Li com atenção e cuidado o texto do psicólogo Alexandre Coimbra do Amaral (veja aqui) sobre um congresso de Medicina de Família que ele havia participado alguns dias antes. Seu relato é de vívido encantamento com a convivência entre médicos e agentes de saúde, o respeito à amamentação, o contato com outros discursos, a abordagem corajosa e respeitosa da questão de gênero e a quebra do paradigma do “palestrante como dono de um saber”, rompendo sua verticalidade e propondo um ambiente de trocas horizontais, onde a plateia era constantemente convidada a participar do debate e questionar as ideias propostas.

O texto emocional, sensível e otimista escrito pelo Alexandre desnuda dois aspectos fundamentais: em primeiro lugar aponta para a esperança de uma medicina mais integrada com os outros saberes e menos encastelada no Olimpo das castas superiores. Em segundo lugar a dura realidade de reconhecer que este tipo de congresso é uma ínfima amostragem, um grão de areia perdido na praia dos congressos médicos. Arrisco afirmar que 99% dos médicos nunca ouviram falar de um ambiente de saudável encontro profissional como este e suspeito que a imensa maioria, ao ler este relato, sentirá desconforto com a promiscuidade descrita em suas poucas linhas.

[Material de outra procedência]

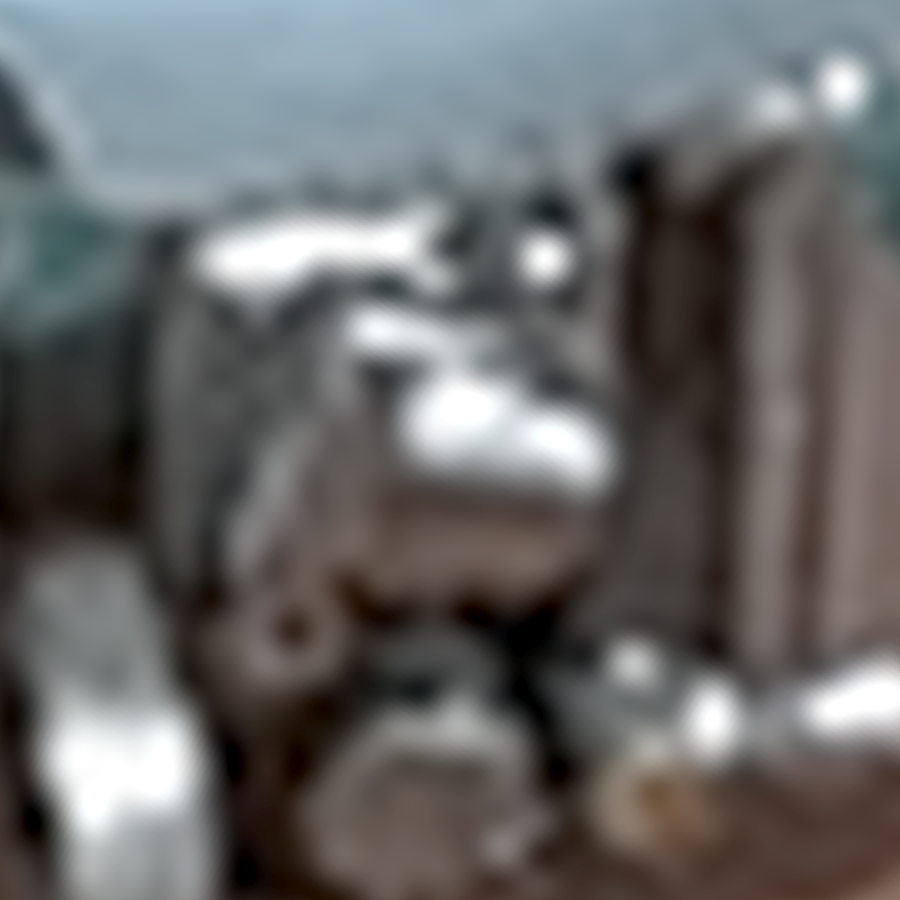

A Medicina não é apenas um saber construído pelos milênios de contato com a dor e o sofrimento, onde a ciência é tão somente a ferramenta mais nova; ela é principalmente um sistema de poder – o biopoder – que age para moldar a sociedade de acordo com os valores vigentes. De uma certa forma ela é uma potente mantenedora e disseminadora dos valores do patriarcado. A Medicina é conservadora e “careta”, e não por acaso seus próceres são assim escolhidos. Basta olhar uma foto dos representantes da corporação – quase a totalidade de homens, brancos e de classe média alta – para adivinhar quais valores impregnam seu entendimento da arte de curar.

Congressos de Medicina de Família (já palestrei em alguns) e de humanização do nascimento (algumas centenas) são fatalmente marginais; situam-se à margem do poder e surgem como sua sombra. Onde quer que o autoritarismo e o dogmatismo médico prevaleçam lá estarão aqueles que discordam dessa visão de mundo e que ousam apresentar sua alternativa. Entretanto, o moedor de carnes da escola médica – como ritual transformativo – vai moldar os médicos para o que desejamos que se tornem: legítimos defensores dos nossos valores a quem, em troca, daremos um assento especial no Olimpo das castas. Somente uns poucos corajosos ousarão questionar as normas e códigos que regem sua prática. São eles os hereges e párias, a quem a corporação olhará com desdém e tratará como ameaças.

Para mudar os médicos é necessário mudar a sociedade e os valores nela inseridos, pois que aqueles são o reflexo desta cultura, e a ela respondem. Em um futuro distante, a Medicina ainda vai existir, pois que ela também se expressa como “fraternidade instrumentalizada”, porém os encontros daqueles que se preocupam com seus resultados e seus rumos estarão muito mais próximos da descrição do Alexandre do que os festivais de vaidade e mercantilismo que testemunhamos hoje em dia.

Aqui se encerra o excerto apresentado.